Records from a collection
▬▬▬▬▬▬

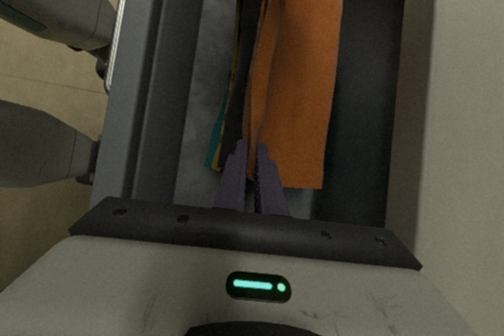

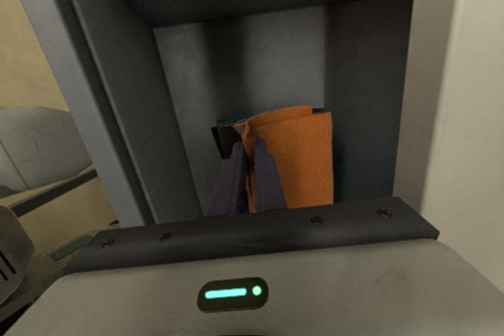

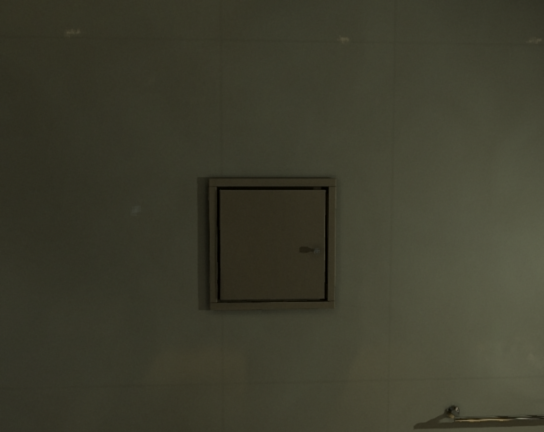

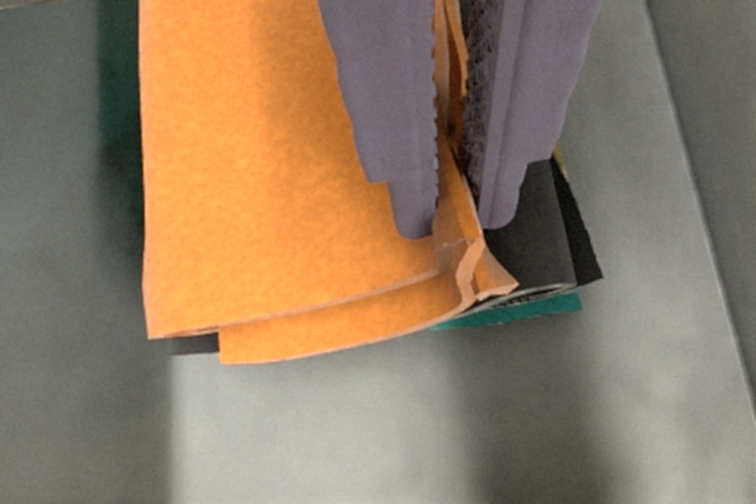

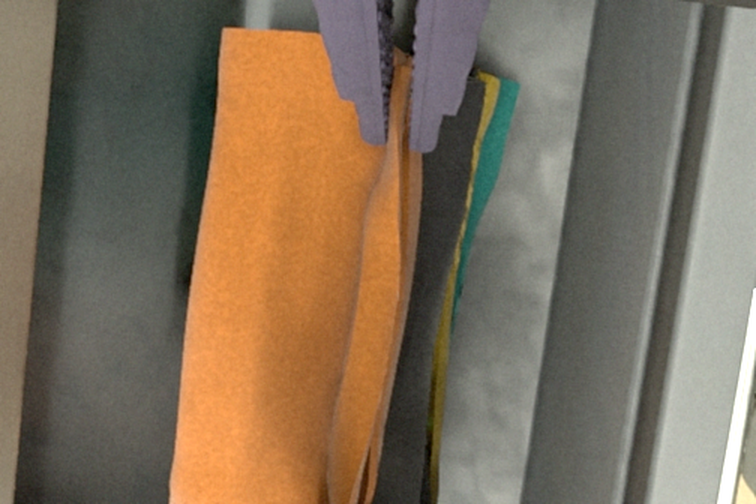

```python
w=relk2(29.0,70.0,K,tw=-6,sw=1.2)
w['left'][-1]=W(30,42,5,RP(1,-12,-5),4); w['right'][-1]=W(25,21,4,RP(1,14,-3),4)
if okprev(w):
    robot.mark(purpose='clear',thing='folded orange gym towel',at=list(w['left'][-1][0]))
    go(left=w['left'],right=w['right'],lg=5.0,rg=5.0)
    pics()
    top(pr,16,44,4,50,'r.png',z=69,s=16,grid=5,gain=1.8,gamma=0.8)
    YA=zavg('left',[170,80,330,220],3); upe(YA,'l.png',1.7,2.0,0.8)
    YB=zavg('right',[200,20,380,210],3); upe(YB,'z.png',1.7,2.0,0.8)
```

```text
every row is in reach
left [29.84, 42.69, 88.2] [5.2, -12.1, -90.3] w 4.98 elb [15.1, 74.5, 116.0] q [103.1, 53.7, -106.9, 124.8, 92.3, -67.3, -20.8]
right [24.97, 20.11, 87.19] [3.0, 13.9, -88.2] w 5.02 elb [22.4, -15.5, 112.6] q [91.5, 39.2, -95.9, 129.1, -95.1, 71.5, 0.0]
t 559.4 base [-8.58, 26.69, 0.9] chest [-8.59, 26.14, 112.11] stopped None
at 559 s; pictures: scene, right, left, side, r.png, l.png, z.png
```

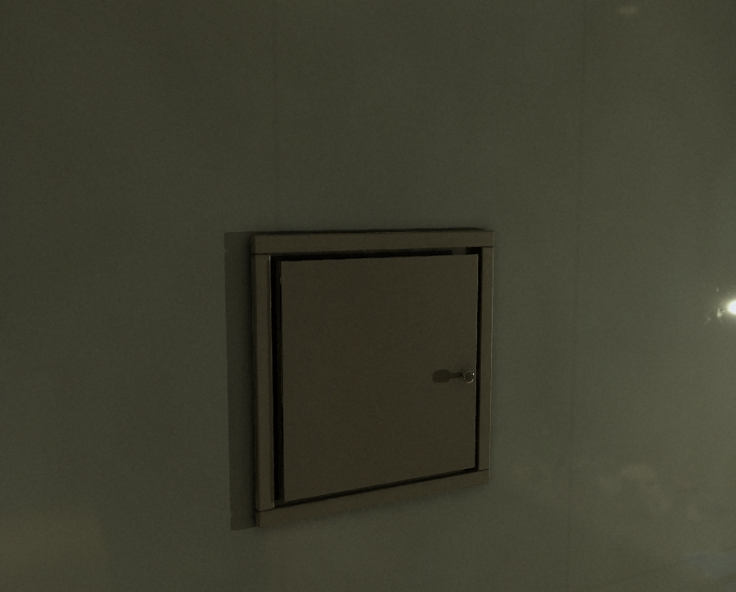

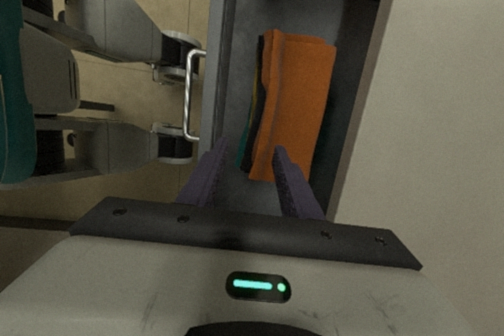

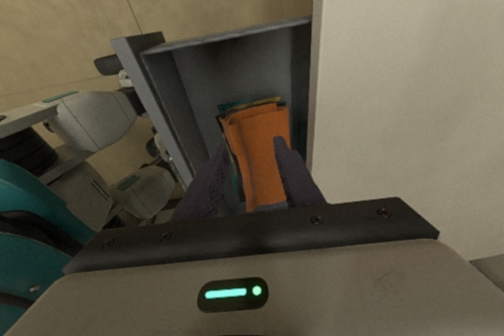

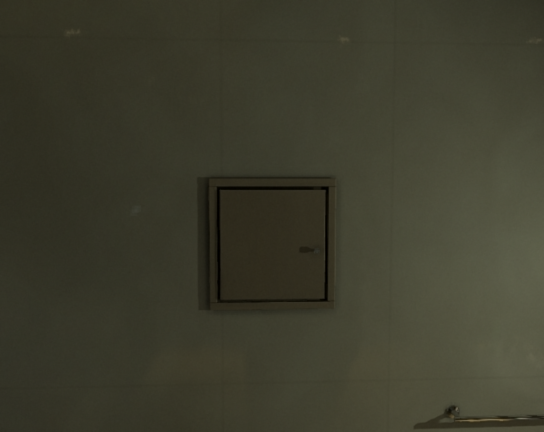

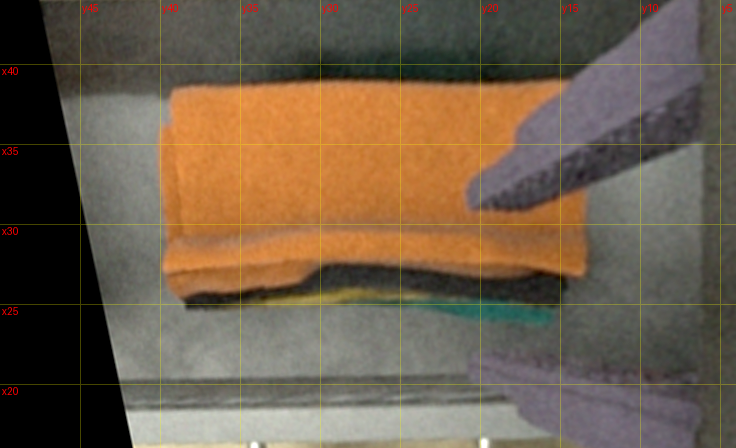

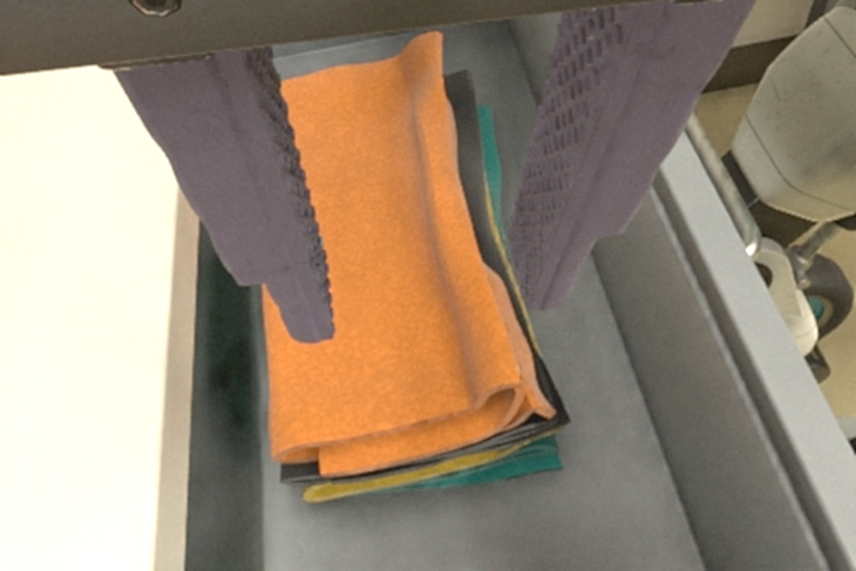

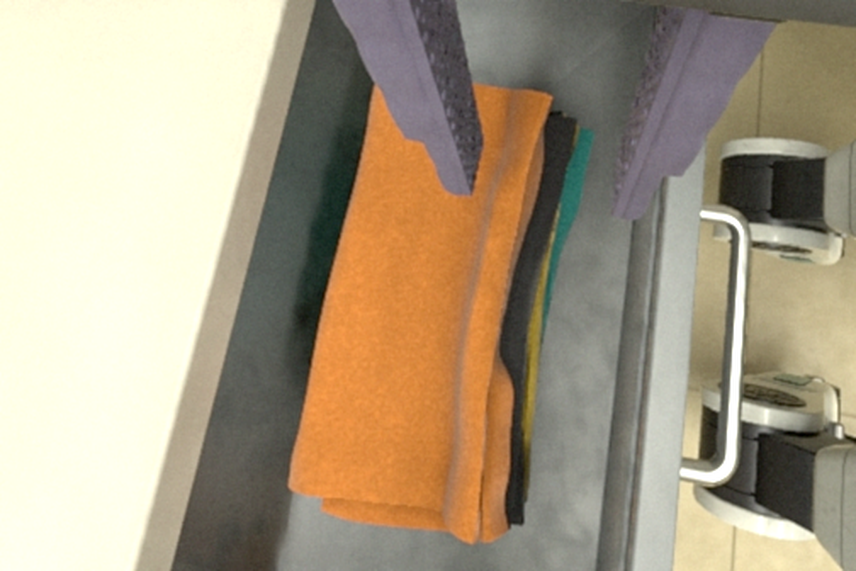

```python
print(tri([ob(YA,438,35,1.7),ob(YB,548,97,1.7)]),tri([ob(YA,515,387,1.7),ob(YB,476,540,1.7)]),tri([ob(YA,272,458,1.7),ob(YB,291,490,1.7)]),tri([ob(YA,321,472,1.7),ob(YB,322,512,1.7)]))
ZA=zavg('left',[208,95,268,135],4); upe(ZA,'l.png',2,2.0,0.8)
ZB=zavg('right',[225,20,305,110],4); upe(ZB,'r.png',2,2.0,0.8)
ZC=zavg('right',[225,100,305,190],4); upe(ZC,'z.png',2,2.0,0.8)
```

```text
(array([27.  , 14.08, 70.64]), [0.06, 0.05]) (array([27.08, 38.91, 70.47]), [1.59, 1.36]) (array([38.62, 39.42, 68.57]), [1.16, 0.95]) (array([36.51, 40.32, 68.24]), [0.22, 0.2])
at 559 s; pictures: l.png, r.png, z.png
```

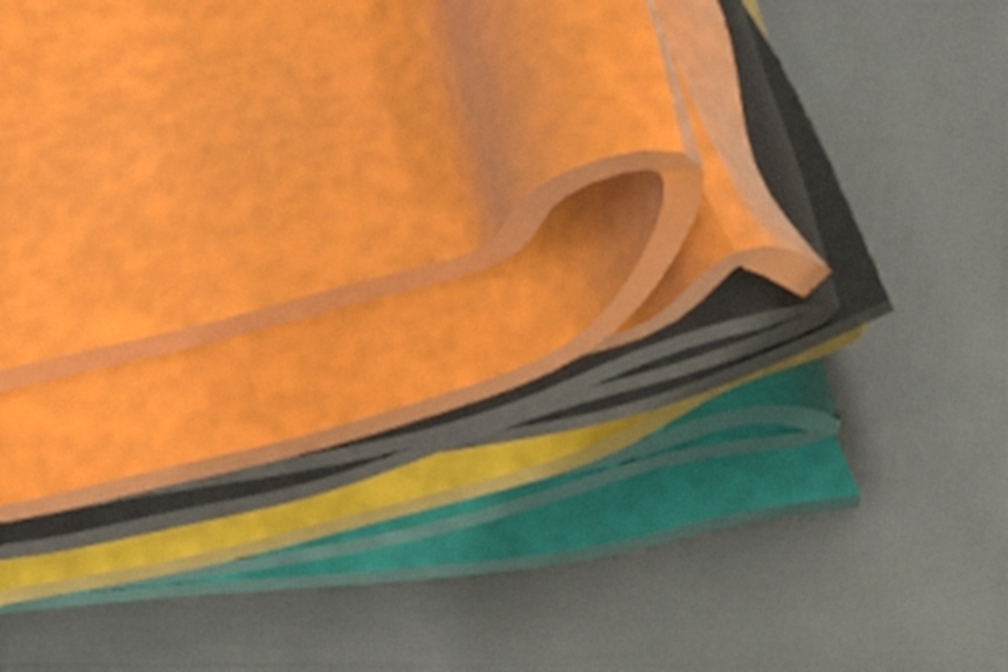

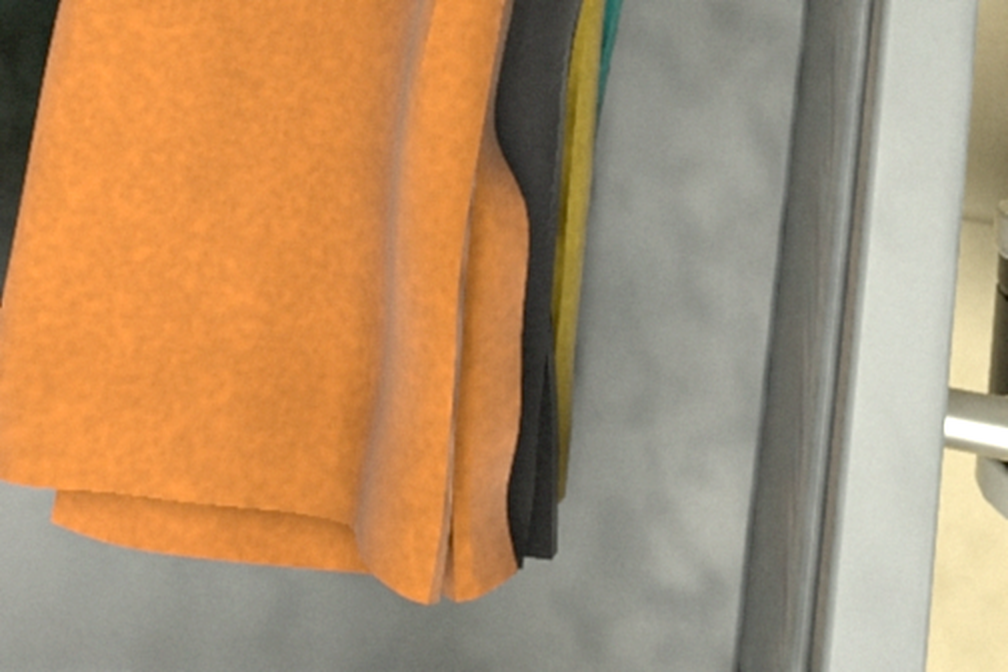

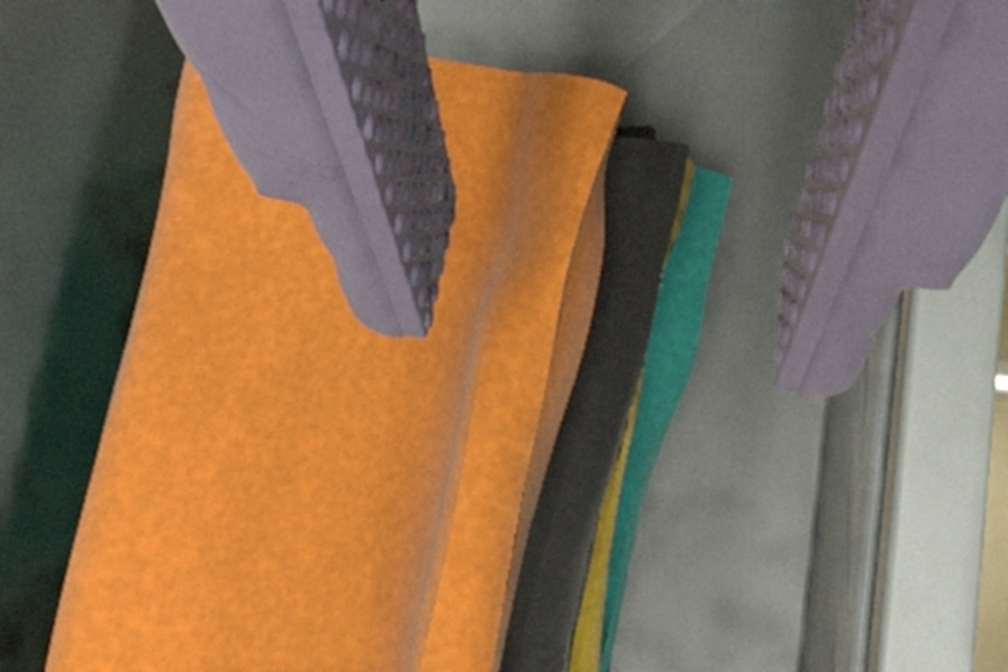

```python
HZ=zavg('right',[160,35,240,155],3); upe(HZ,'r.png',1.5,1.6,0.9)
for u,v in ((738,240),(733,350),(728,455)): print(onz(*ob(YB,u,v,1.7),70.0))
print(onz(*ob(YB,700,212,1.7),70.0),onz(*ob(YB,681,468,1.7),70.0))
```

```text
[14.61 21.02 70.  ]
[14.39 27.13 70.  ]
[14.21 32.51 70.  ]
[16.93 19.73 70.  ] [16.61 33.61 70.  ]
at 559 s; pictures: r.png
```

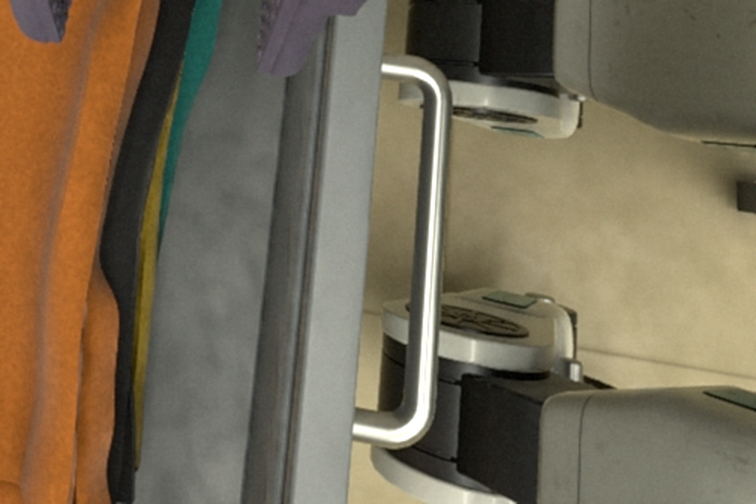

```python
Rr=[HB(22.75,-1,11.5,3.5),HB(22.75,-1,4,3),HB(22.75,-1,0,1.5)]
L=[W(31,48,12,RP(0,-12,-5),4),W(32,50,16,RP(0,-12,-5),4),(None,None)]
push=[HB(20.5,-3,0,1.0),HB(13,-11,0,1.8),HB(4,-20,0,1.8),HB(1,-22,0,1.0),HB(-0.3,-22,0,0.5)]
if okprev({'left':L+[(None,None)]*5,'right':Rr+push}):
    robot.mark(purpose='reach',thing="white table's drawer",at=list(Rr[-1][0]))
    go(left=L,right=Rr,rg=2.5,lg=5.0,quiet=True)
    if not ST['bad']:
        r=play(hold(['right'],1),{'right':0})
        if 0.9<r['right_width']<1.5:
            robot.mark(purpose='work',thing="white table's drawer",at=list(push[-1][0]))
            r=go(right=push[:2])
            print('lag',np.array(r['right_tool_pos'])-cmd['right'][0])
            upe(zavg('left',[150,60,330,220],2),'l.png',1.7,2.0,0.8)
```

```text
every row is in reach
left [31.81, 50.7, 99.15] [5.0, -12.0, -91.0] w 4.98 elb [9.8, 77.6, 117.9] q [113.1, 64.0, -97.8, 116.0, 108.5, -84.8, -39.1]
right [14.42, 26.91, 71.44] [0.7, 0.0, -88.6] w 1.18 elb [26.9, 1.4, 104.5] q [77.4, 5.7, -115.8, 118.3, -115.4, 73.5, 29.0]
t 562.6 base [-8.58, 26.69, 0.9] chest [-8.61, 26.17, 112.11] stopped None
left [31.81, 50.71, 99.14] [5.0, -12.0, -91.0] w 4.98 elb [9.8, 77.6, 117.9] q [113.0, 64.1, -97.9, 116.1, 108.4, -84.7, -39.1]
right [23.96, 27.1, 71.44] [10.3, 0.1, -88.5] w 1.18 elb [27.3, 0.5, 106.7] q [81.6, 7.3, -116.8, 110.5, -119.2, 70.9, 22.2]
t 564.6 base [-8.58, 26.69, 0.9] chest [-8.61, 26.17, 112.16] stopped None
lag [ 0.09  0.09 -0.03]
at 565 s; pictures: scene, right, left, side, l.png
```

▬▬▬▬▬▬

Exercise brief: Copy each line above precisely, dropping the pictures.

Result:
```python
w=relk2(29.0,70.0,K,tw=-6,sw=1.2)
w['left'][-1]=W(30,42,5,RP(1,-12,-5),4); w['right'][-1]=W(25,21,4,RP(1,14,-3),4)
if okprev(w):
    robot.mark(purpose='clear',thing='folded orange gym towel',at=list(w['left'][-1][0]))
    go(left=w['left'],right=w['right'],lg=5.0,rg=5.0)
    pics()
    top(pr,16,44,4,50,'r.png',z=69,s=16,grid=5,gain=1.8,gamma=0.8)
    YA=zavg('left',[170,80,330,220],3); upe(YA,'l.png',1.7,2.0,0.8)
    YB=zavg('right',[200,20,380,210],3); upe(YB,'z.png',1.7,2.0,0.8)
```

```text
every row is in reach
left [29.84, 42.69, 88.2] [5.2, -12.1, -90.3] w 4.98 elb [15.1, 74.5, 116.0] q [103.1, 53.7, -106.9, 124.8, 92.3, -67.3, -20.8]
right [24.97, 20.11, 87.19] [3.0, 13.9, -88.2] w 5.02 elb [22.4, -15.5, 112.6] q [91.5, 39.2, -95.9, 129.1, -95.1, 71.5, 0.0]
t 559.4 base [-8.58, 26.69, 0.9] chest [-8.59, 26.14, 112.11] stopped None
at 559 s; pictures: scene, right, left, side, r.png, l.png, z.png
```








```python
print(tri([ob(YA,438,35,1.7),ob(YB,548,97,1.7)]),tri([ob(YA,515,387,1.7),ob(YB,476,540,1.7)]),tri([ob(YA,272,458,1.7),ob(YB,291,490,1.7)]),tri([ob(YA,321,472,1.7),ob(YB,322,512,1.7)]))
ZA=zavg('left',[208,95,268,135],4); upe(ZA,'l.png',2,2.0,0.8)
ZB=zavg('right',[225,20,305,110],4); upe(ZB,'r.png',2,2.0,0.8)
ZC=zavg('right',[225,100,305,190],4); upe(ZC,'z.png',2,2.0,0.8)
```

```text
(array([27.  , 14.08, 70.64]), [0.06, 0.05]) (array([27.08, 38.91, 70.47]), [1.59, 1.36]) (array([38.62, 39.42, 68.57]), [1.16, 0.95]) (array([36.51, 40.32, 68.24]), [0.22, 0.2])
at 559 s; pictures: l.png, r.png, z.png
```




```python
HZ=zavg('right',[160,35,240,155],3); upe(HZ,'r.png',1.5,1.6,0.9)
for u,v in ((738,240),(733,350),(728,455)): print(onz(*ob(YB,u,v,1.7),70.0))
print(onz(*ob(YB,700,212,1.7),70.0),onz(*ob(YB,681,468,1.7),70.0))
```

```text
[14.61 21.02 70.  ]
[14.39 27.13 70.  ]
[14.21 32.51 70.  ]
[16.93 19.73 70.  ] [16.61 33.61 70.  ]
at 559 s; pictures: r.png
```


```python
Rr=[HB(22.75,-1,11.5,3.5),HB(22.75,-1,4,3),HB(22.75,-1,0,1.5)]
L=[W(31,48,12,RP(0,-12,-5),4),W(32,50,16,RP(0,-12,-5),4),(None,None)]
push=[HB(20.5,-3,0,1.0),HB(13,-11,0,1.8),HB(4,-20,0,1.8),HB(1,-22,0,1.0),HB(-0.3,-22,0,0.5)]
if okprev({'left':L+[(None,None)]*5,'right':Rr+push}):
    robot.mark(purpose='reach',thing="white table's drawer",at=list(Rr[-1][0]))
    go(left=L,right=Rr,rg=2.5,lg=5.0,quiet=True)
    if not ST['bad']:
        r=play(hold(['right'],1),{'right':0})
        if 0.9<r['right_width']<1.5:
            robot.mark(purpose='work',thing="white table's drawer",at=list(push[-1][0]))
            r=go(right=push[:2])
            print('lag',np.array(r['right_tool_pos'])-cmd['right'][0])
            upe(zavg('left',[150,60,330,220],2),'l.png',1.7,2.0,0.8)
```

```text
every row is in reach
left [31.81, 50.7, 99.15] [5.0, -12.0, -91.0] w 4.98 elb [9.8, 77.6, 117.9] q [113.1, 64.0, -97.8, 116.0, 108.5, -84.8, -39.1]
right [14.42, 26.91, 71.44] [0.7, 0.0, -88.6] w 1.18 elb [26.9, 1.4, 104.5] q [77.4, 5.7, -115.8, 118.3, -115.4, 73.5, 29.0]
t 562.6 base [-8.58, 26.69, 0.9] chest [-8.61, 26.17, 112.11] stopped None
left [31.81, 50.71, 99.14] [5.0, -12.0, -91.0] w 4.98 elb [9.8, 77.6, 117.9] q [113.0, 64.1, -97.9, 116.1, 108.4, -84.7, -39.1]
right [23.96, 27.1, 71.44] [10.3, 0.1, -88.5] w 1.18 elb [27.3, 0.5, 106.7] q [81.6, 7.3, -116.8, 110.5, -119.2, 70.9, 22.2]
t 564.6 base [-8.58, 26.69, 0.9] chest [-8.61, 26.17, 112.16] stopped None
lag [ 0.09  0.09 -0.03]
at 565 s; pictures: scene, right, left, side, l.png
```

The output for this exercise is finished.